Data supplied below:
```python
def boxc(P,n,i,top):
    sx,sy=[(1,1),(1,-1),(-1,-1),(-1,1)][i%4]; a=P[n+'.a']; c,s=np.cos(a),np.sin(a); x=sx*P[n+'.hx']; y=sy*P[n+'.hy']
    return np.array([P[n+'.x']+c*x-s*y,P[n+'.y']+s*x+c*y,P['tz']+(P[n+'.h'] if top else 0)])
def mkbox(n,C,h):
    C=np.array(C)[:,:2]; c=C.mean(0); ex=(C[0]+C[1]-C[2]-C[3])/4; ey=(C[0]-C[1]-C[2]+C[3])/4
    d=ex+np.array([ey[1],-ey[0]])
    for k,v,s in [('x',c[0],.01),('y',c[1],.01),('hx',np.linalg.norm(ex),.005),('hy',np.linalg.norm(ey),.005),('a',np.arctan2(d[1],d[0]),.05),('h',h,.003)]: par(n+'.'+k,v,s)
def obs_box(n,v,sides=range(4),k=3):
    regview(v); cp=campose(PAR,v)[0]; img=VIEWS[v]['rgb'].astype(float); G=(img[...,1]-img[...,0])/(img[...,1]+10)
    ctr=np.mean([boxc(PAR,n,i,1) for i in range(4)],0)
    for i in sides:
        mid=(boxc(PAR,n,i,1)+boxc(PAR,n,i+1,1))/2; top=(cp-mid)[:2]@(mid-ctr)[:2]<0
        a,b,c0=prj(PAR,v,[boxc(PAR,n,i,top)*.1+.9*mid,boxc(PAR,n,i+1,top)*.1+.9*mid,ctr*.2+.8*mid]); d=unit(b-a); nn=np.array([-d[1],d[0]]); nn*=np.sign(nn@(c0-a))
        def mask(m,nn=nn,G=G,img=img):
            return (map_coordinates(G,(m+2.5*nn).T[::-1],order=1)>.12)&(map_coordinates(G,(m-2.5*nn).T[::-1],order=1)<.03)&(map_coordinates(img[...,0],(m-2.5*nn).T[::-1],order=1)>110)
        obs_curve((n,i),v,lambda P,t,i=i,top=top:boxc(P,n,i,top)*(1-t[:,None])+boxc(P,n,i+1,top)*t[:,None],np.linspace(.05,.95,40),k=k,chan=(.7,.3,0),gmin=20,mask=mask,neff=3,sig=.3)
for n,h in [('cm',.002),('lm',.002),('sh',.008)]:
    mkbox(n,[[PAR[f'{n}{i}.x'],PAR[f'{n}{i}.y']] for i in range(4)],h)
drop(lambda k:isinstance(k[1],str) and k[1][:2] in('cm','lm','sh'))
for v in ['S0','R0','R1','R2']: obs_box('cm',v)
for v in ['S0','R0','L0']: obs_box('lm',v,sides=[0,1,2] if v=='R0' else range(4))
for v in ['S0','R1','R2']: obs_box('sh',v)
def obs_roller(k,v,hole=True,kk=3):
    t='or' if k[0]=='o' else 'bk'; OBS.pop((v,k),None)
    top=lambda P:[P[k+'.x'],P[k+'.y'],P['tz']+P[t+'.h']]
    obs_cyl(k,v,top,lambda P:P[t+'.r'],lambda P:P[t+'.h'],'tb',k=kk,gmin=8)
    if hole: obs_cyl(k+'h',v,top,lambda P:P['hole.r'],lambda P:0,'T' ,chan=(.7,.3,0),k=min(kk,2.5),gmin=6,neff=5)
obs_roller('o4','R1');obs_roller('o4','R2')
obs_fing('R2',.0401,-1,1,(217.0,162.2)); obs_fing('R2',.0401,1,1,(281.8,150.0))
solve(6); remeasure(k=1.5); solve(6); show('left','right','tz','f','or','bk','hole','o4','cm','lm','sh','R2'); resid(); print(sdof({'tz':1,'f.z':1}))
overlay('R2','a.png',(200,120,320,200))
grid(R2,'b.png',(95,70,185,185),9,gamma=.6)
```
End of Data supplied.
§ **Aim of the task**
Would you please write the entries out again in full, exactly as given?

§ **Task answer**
```python
def boxc(P,n,i,top):
    sx,sy=[(1,1),(1,-1),(-1,-1),(-1,1)][i%4]; a=P[n+'.a']; c,s=np.cos(a),np.sin(a); x=sx*P[n+'.hx']; y=sy*P[n+'.hy']
    return np.array([P[n+'.x']+c*x-s*y,P[n+'.y']+s*x+c*y,P['tz']+(P[n+'.h'] if top else 0)])
def mkbox(n,C,h):
    C=np.array(C)[:,:2]; c=C.mean(0); ex=(C[0]+C[1]-C[2]-C[3])/4; ey=(C[0]-C[1]-C[2]+C[3])/4
    d=ex+np.array([ey[1],-ey[0]])
    for k,v,s in [('x',c[0],.01),('y',c[1],.01),('hx',np.linalg.norm(ex),.005),('hy',np.linalg.norm(ey),.005),('a',np.arctan2(d[1],d[0]),.05),('h',h,.003)]: par(n+'.'+k,v,s)
def obs_box(n,v,sides=range(4),k=3):
    regview(v); cp=campose(PAR,v)[0]; img=VIEWS[v]['rgb'].astype(float); G=(img[...,1]-img[...,0])/(img[...,1]+10)
    ctr=np.mean([boxc(PAR,n,i,1) for i in range(4)],0)
    for i in sides:
        mid=(boxc(PAR,n,i,1)+boxc(PAR,n,i+1,1))/2; top=(cp-mid)[:2]@(mid-ctr)[:2]<0
        a,b,c0=prj(PAR,v,[boxc(PAR,n,i,top)*.1+.9*mid,boxc(PAR,n,i+1,top)*.1+.9*mid,ctr*.2+.8*mid]); d=unit(b-a); nn=np.array([-d[1],d[0]]); nn*=np.sign(nn@(c0-a))
        def mask(m,nn=nn,G=G,img=img):
            return (map_coordinates(G,(m+2.5*nn).T[::-1],order=1)>.12)&(map_coordinates(G,(m-2.5*nn).T[::-1],order=1)<.03)&(map_coordinates(img[...,0],(m-2.5*nn).T[::-1],order=1)>110)
        obs_curve((n,i),v,lambda P,t,i=i,top=top:boxc(P,n,i,top)*(1-t[:,None])+boxc(P,n,i+1,top)*t[:,None],np.linspace(.05,.95,40),k=k,chan=(.7,.3,0),gmin=20,mask=mask,neff=3,sig=.3)
for n,h in [('cm',.002),('lm',.002),('sh',.008)]:
    mkbox(n,[[PAR[f'{n}{i}.x'],PAR[f'{n}{i}.y']] for i in range(4)],h)
drop(lambda k:isinstance(k[1],str) and k[1][:2] in('cm','lm','sh'))
for v in ['S0','R0','R1','R2']: obs_box('cm',v)
for v in ['S0','R0','L0']: obs_box('lm',v,sides=[0,1,2] if v=='R0' else range(4))
for v in ['S0','R1','R2']: obs_box('sh',v)
def obs_roller(k,v,hole=True,kk=3):
    t='or' if k[0]=='o' else 'bk'; OBS.pop((v,k),None)
    top=lambda P:[P[k+'.x'],P[k+'.y'],P['tz']+P[t+'.h']]
    obs_cyl(k,v,top,lambda P:P[t+'.r'],lambda P:P[t+'.h'],'tb',k=kk,gmin=8)
    if hole: obs_cyl(k+'h',v,top,lambda P:P['hole.r'],lambda P:0,'T' ,chan=(.7,.3,0),k=min(kk,2.5),gmin=6,neff=5)
obs_roller('o4','R1');obs_roller('o4','R2')
obs_fing('R2',.0401,-1,1,(217.0,162.2)); obs_fing('R2',.0401,1,1,(281.8,150.0))
solve(6); remeasure(k=1.5); solve(6); show('left','right','tz','f','or','bk','hole','o4','cm','lm','sh','R2'); resid(); print(sdof({'tz':1,'f.z':1}))
overlay('R2','a.png',(200,120,320,200))
grid(R2,'b.png',(95,70,185,185),9,gamma=.6)
```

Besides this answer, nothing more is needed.